LU XU, Leah Williams, Dominique Young, James Allan, Hugh Coe, Paola Massoli, Edward Fortner, Puneet Chhabra, Scott Herndon, Allison Aiken, Kyle Gorkowski, Manvendra Dubey, Zoe Fleming, Nga Lee Ng, Georgia Institute of Technology

     Abstract Number: 287
     Working Group: Carbonaceous Aerosols in the Atmosphere

Abstract
The Clean Air for London (ClearfLo) project aimed to study boundary layer pollution in the greater London area through comprehensive measurements of meteorology, gaseous and particulate composition. Two High-Resolution Time-of-Flight Aerosol Mass Spectrometers (HR-ToF-AMS) were deployed at one rural site (Detling, UK) and one urban site (North Kensington, London, UK) to perform simultaneous characterization of non-refractory submicron particles during winter 2012. The high-temporal resolution comparison between the two sites suggests that the source of sulfate is regional, but the major source of nitrate is local production. The sources of organic aerosol (OA) are more complex. In order to determine the sources of OA, we performed positive matrix factorization (PMF) analysis on the OA mass spectra and resolved multiple OA subtypes, including hydrocarbon-like OA, solid fuel OA, and oxygenated OA. These factors show different behavior between the rural and urban sites.
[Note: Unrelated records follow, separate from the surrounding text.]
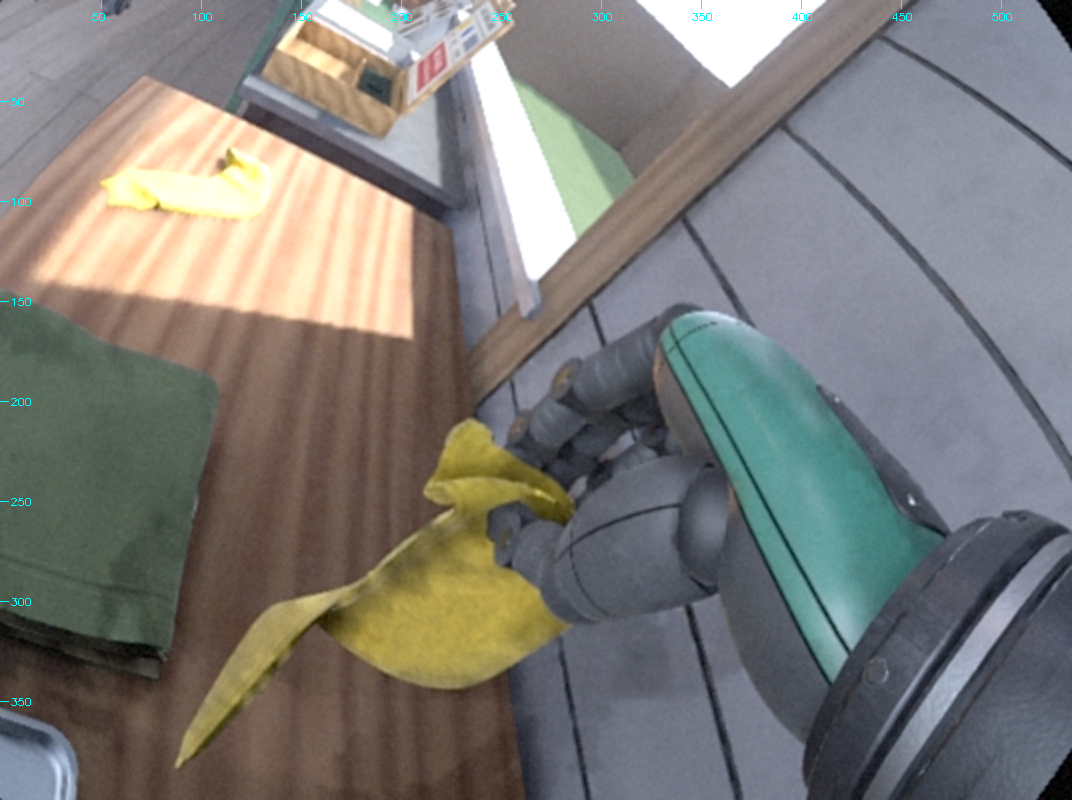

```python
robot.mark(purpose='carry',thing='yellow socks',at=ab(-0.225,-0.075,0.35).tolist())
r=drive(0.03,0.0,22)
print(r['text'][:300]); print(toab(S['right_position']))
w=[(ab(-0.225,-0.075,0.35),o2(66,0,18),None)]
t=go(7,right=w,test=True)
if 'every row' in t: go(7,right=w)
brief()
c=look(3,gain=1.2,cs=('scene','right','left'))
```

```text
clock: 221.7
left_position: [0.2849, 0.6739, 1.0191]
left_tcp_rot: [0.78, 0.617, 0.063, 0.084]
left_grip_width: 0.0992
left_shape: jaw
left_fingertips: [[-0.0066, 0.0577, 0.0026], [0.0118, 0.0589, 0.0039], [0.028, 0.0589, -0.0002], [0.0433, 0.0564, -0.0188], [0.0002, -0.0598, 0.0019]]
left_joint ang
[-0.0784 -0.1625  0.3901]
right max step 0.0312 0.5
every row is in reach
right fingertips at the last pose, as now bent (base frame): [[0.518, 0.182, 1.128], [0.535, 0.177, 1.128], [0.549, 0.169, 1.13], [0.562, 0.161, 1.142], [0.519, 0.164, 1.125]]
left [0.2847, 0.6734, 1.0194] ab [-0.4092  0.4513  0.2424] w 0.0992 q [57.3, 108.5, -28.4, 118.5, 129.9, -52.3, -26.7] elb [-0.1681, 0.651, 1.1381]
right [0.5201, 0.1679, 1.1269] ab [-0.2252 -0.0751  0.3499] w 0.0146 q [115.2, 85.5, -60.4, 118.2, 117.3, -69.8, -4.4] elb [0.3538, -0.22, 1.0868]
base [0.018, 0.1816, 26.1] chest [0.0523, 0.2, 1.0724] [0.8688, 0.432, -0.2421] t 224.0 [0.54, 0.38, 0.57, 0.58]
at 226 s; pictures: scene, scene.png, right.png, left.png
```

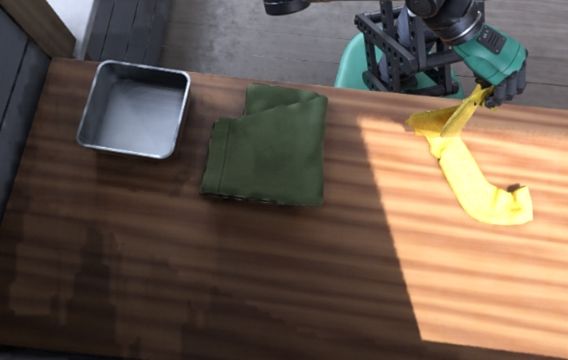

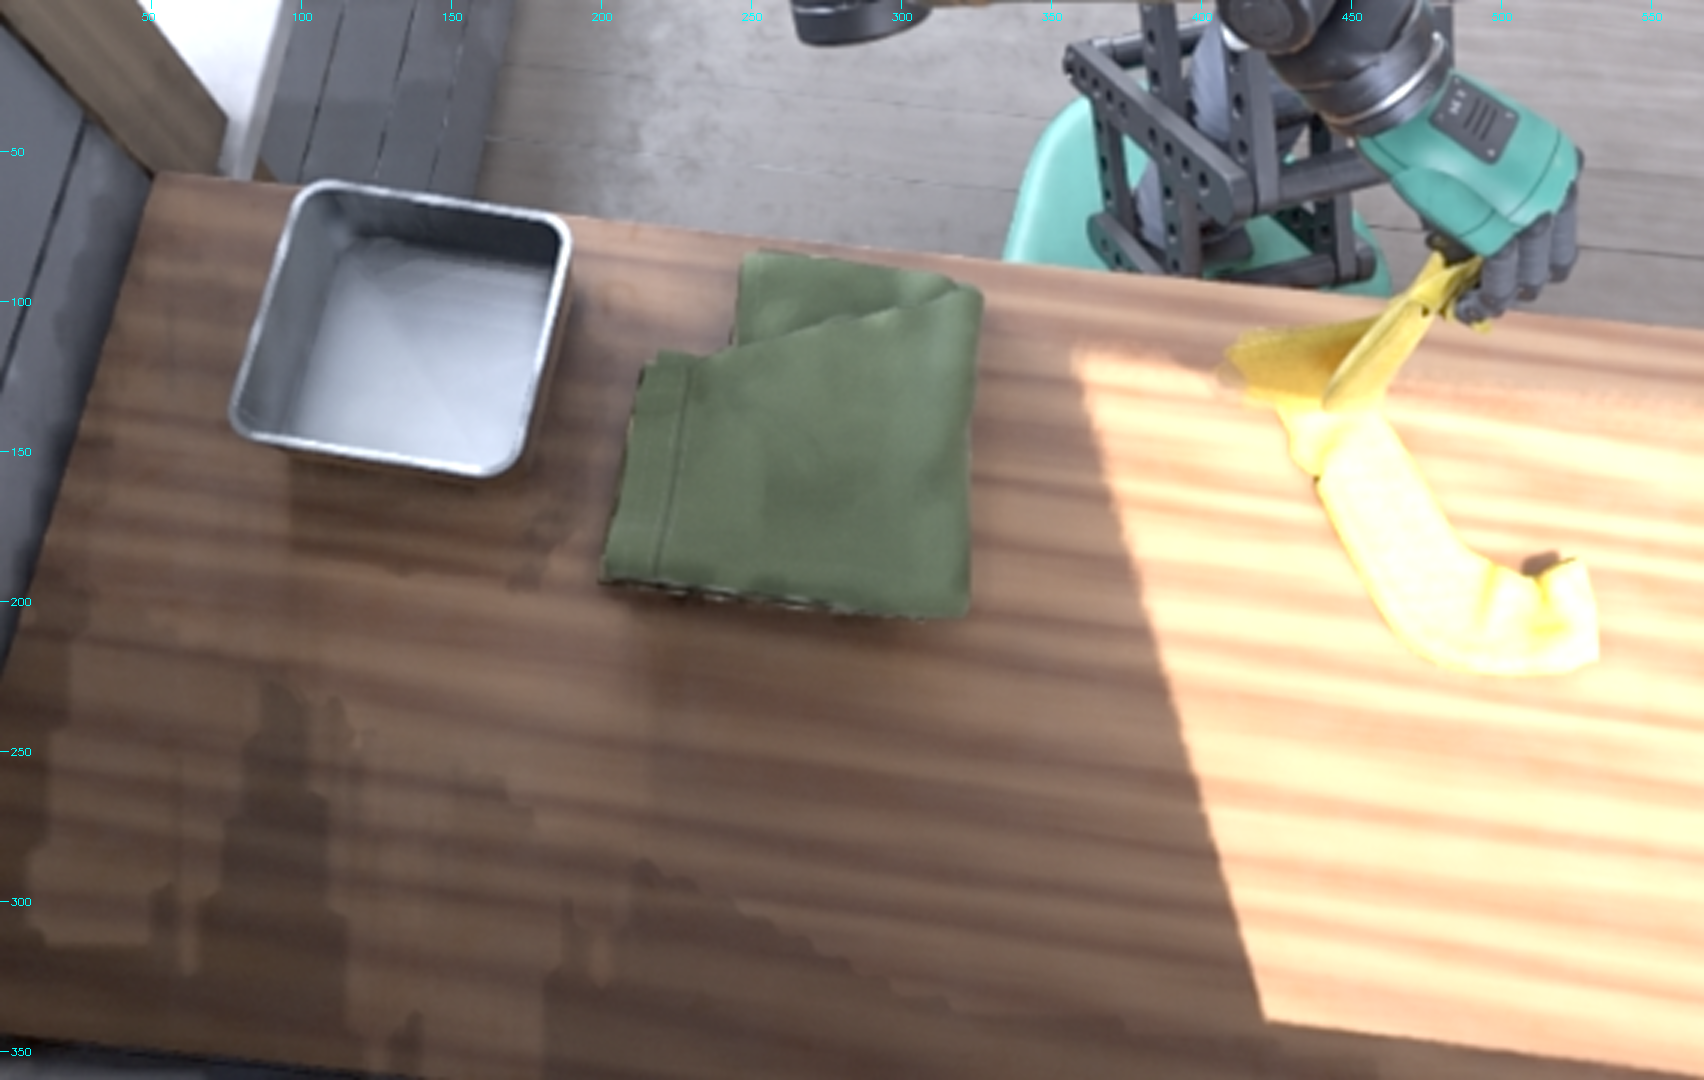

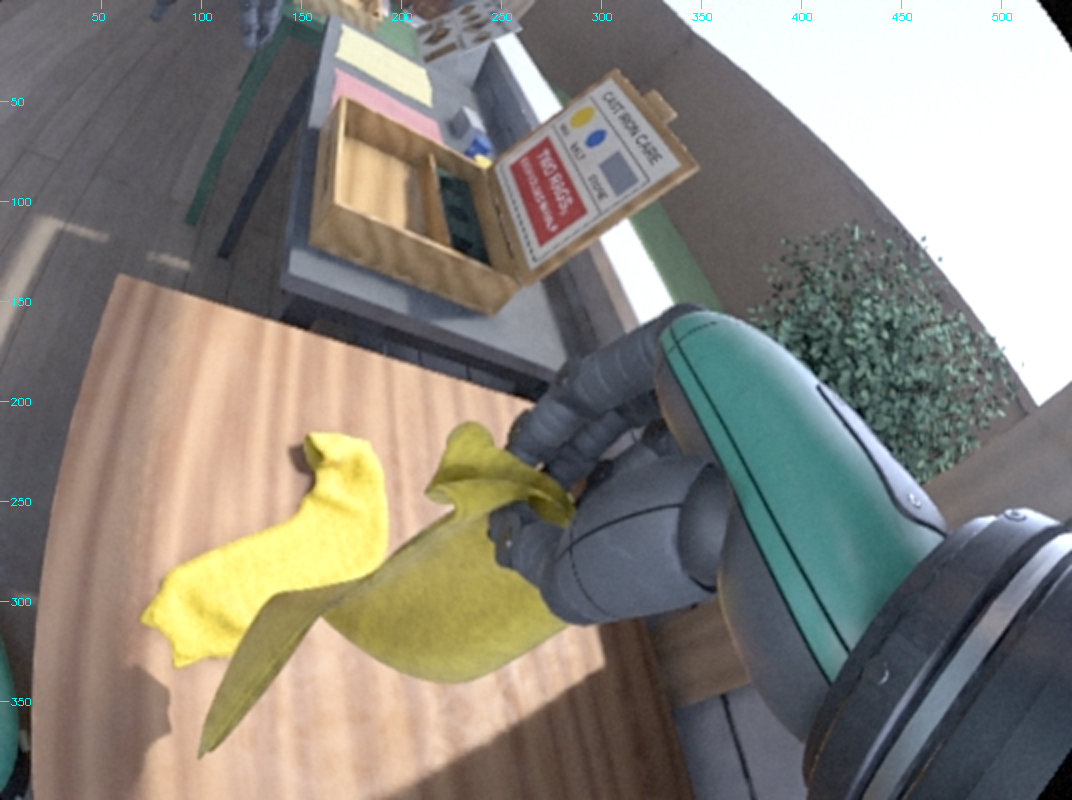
In addition to the spatial distribution of OA, the volatility of OA was also investigated by using a thermal denuder at the Detling site. An HR-ToF-AMS, a soot-particle AMS (SP-AMS), a single particle soot photometer (SP2), and a scanning mobility particle sizer (SMPS) were deployed in parallel and downstream of the thermal denuder. A large fraction of mass remains in the particle-phase even after thermal-denuding at 250°C. Our instrumentation setup allows us to directly characterize the non-volatile residual at 250°C. In addition, we investigated the relationship between the O:C ratio and OA volatility. On one hand, the O:C ratio of the thermally-denuded OA increases with heating temperature, suggesting that the O:C is inversely correlated with the OA volatility. On the other hand, the mass fraction remaining of OA after heating only shows weak correlation with the O:C of ambient OA, suggesting a lack of relationship between O:C and OA volatility. Possible explanations to these observations will be discussed.